Posted 07 January 2013 - 12:26 PM

We are considering building due to grants available in SA for building a new property.  This wouuld make it possible for us to get into our own place, we cannot purchase an existing property as we don't have the fund available for the deposit and stamp duty.  By building we receive a $8500 grant and save on the stamp duty cost of the house.

I have owned a property before but my husband has not so we do not qualify for First home buyers.

So any tips or tricks on what to look out for, I know building is going to be stressful even if everything goes smoothly but would like to keep an eye on any pitfalls that we could pick up before they become major issues.

Would love recommendations of building companies, but not sure that is allowed on the forum - I have checked on feedback online and most builders have several negative reviews, not surprising I suppose,  but a little scary.

#2 galba

Posted 07 January 2013 - 12:40 PM


The Homeone forum is great for building your own house.  

My advice:

1.  Set a budget and keep to it.
2.  Make it sellable
3.  Choose quality fittings where it matters
4.  A good builder will make it stress-free - ours has been pretty easy and we're almost done.

Good luck


#3 girltribe4

Posted 07 January 2013 - 12:46 PM

I use to go on the Homeone forum a lot whilst we were building , great for getting little tips , recommendations .

Okay so the 2 things I would re-do :

We built a steel frame home , everyone on the forum was talking about how they were adding bits of solid wood at certain points in their frames . Wish I had taken more notice because its nearly impossible to hang/attach anything to walls without these bits of wood wink.gif

Plan as carefully as you can the position of furniture /tvs ect in each room for the best positions of power points and add in many many more than you think you will ever need

We actually had a really easy build(once we had been through council 3 times rolleyes.gif ) and it was quite enjoyable .I thought I was useless with colour co-ordination but I have to admit I didn't do a bad job happy.gif
Our after service has been dreadful though , its very true that they don't care once they have that final payment .We are still without a fan in the master , a light in the MAIN lounge room and flickering /dimming lights in the hallway and tv room ( all electrical issues) .

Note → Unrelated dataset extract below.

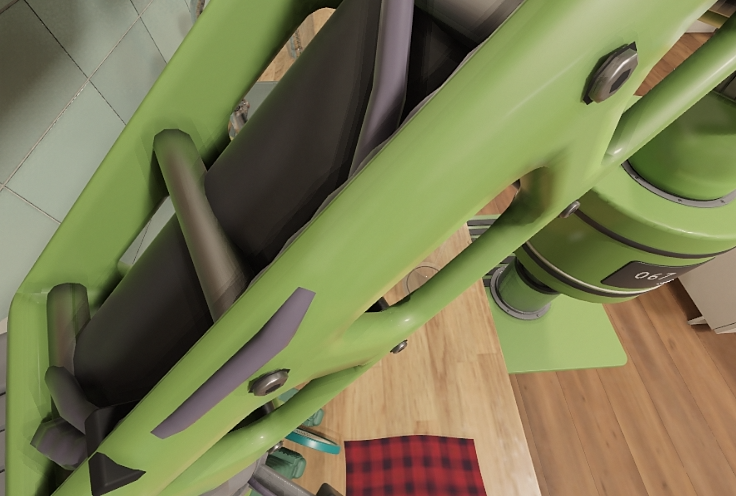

We have been in a year now and I do love our home and would def build again ...enjoy !!!! biggrin.gif

#4 tle

Posted 07 January 2013 - 12:54 PM

My tips:

- however long they say it will take to build, double it.
- don't forget to budget for things like floor coverings, curtains/blind, light fittings, mailbox, clothes line, driveway etc as these things are often not included
- as a pp said, add extra powerpoints to every room and make any single power points double ones.
- consider access to the rear of the house i.e. if you cant fit a car down the side add a rear roller door to your garage (assuming it would lead to the back yard).
- make sure that you will be able to pay rent while having to pay interest on your progress payments as well



#5 imamumto3

Posted 07 January 2013 - 01:41 PM

if you go through a project home company, remember that the houses on display have all the added extras on them, one house we liked had $80,000 worth of extras on display.  most of them were things we wanted so that would be an extra $80,000 on top of the base house price, plus site fees, plus alterations to design, plus fixtures and fittings changes, plus furnishings, plus landscaping.

#6 Gumbette

Posted 07 January 2013 - 05:07 PM

We're about to start our build - very excited!  I second Homeone Forum, great advice from people past & present.

Not sure if you've bought the land yet, but the thing I will do next time, is purchase something as level as possible.  Failing that, if you need to purchase something with a slope, make sure your block slopes towards the street.  Anything with a slope costs thousands more due to extra site costs and drop beams, and in our instance it's cost us an extra $30,000 even before starting.  Also, if you slope away from the street, storm water retention sytems can cost upwards of $15,000.  Not to mention things like retaining walls due to cut & fill that will be required.  We're going through a project builder and it's already $162K over the base price, and that's without any upgrades.  I'd also wait for promotions, with ours things like floor coverings, lights, granite kitchen and bathrooms, extra ceiling heights and lots more are included.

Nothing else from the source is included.